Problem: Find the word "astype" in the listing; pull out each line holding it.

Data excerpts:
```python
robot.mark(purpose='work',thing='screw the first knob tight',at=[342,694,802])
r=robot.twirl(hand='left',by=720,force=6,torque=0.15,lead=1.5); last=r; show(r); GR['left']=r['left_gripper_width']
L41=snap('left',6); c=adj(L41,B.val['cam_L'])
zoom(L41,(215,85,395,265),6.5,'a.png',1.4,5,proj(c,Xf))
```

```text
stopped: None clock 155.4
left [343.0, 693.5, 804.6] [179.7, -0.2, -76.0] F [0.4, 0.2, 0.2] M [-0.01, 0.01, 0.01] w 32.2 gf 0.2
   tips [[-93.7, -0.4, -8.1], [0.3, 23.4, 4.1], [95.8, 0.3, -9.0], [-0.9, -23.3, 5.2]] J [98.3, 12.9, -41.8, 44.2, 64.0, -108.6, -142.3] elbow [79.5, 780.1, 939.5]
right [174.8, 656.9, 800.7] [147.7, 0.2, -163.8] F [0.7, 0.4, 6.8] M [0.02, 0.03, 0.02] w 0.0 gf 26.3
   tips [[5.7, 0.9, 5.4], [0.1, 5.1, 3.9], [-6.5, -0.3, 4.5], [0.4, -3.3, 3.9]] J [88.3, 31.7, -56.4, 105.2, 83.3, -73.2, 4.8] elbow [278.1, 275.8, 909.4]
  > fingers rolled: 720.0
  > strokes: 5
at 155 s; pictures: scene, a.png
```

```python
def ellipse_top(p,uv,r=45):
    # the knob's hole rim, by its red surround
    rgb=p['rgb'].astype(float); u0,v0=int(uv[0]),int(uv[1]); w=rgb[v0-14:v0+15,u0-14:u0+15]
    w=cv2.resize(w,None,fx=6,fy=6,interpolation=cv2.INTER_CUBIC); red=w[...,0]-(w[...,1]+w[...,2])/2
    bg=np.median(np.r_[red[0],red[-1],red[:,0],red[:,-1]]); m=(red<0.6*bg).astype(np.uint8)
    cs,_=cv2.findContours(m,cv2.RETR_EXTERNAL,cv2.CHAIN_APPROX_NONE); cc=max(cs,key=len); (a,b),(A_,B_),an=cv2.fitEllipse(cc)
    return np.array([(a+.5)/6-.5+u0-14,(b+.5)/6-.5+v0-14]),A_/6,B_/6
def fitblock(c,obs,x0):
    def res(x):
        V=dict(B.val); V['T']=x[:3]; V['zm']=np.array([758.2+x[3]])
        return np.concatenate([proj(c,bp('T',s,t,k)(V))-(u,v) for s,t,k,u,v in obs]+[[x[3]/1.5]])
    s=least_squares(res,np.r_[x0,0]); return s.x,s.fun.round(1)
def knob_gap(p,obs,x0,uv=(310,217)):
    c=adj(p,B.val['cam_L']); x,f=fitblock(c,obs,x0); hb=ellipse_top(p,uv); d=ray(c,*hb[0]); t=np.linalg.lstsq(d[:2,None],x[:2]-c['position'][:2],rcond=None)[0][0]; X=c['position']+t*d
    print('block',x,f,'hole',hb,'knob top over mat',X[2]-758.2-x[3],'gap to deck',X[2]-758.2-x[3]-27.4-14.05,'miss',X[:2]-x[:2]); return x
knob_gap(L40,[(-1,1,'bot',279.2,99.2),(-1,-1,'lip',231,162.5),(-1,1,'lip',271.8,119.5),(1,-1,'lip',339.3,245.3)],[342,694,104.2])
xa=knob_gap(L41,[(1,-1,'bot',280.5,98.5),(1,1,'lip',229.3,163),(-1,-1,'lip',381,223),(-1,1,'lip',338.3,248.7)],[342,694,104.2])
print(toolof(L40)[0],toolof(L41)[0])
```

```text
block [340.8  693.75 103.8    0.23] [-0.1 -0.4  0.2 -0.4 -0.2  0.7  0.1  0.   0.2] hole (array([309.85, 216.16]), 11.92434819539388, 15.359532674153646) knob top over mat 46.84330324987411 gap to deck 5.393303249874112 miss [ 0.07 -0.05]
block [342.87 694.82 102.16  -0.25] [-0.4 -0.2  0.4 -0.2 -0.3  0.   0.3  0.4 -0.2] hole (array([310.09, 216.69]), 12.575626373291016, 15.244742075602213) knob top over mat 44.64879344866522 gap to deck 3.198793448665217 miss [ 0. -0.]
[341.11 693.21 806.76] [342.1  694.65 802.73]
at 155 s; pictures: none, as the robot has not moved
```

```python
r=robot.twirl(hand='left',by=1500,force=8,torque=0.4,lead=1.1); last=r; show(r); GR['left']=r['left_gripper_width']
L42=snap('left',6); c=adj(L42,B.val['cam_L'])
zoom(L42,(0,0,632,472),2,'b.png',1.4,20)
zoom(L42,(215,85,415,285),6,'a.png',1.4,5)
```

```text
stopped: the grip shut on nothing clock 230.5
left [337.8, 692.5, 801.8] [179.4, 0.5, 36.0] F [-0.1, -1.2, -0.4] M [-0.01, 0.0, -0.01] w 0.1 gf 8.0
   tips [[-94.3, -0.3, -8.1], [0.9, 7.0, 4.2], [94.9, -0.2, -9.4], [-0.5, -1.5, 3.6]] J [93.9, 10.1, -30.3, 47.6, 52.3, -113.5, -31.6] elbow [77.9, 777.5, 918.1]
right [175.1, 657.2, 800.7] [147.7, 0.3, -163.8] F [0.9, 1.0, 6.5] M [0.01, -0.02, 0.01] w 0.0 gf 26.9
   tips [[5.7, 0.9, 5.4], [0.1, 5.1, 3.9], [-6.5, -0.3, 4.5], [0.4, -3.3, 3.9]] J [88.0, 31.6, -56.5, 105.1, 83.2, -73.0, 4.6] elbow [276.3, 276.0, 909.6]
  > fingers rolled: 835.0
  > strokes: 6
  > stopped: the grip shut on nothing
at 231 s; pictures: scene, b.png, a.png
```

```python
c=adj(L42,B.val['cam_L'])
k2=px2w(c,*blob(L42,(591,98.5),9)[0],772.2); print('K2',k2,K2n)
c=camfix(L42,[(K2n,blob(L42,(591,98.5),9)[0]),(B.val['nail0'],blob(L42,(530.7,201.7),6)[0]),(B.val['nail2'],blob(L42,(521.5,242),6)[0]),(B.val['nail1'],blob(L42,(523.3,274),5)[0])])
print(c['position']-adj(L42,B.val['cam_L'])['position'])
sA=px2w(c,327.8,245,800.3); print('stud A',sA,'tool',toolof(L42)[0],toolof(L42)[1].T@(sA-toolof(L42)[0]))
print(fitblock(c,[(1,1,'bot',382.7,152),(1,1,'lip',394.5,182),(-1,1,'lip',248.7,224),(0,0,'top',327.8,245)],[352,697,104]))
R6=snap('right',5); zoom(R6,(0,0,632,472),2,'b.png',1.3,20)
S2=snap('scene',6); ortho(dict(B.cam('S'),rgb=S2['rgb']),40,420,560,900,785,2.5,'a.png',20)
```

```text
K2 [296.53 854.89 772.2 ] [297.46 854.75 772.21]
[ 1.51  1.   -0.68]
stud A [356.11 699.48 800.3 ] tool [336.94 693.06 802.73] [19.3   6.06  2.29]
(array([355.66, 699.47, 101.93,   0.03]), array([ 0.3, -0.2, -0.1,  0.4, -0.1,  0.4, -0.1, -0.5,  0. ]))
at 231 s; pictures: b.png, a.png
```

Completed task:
    rgb=p['rgb'].astype(float); u0,v0=int(uv[0]),int(uv[1]); w=rgb[v0-14:v0+15,u0-14:u0+15]
    bg=np.median(np.r_[red[0],red[-1],red[:,0],red[:,-1]]); m=(red<0.6*bg).astype(np.uint8)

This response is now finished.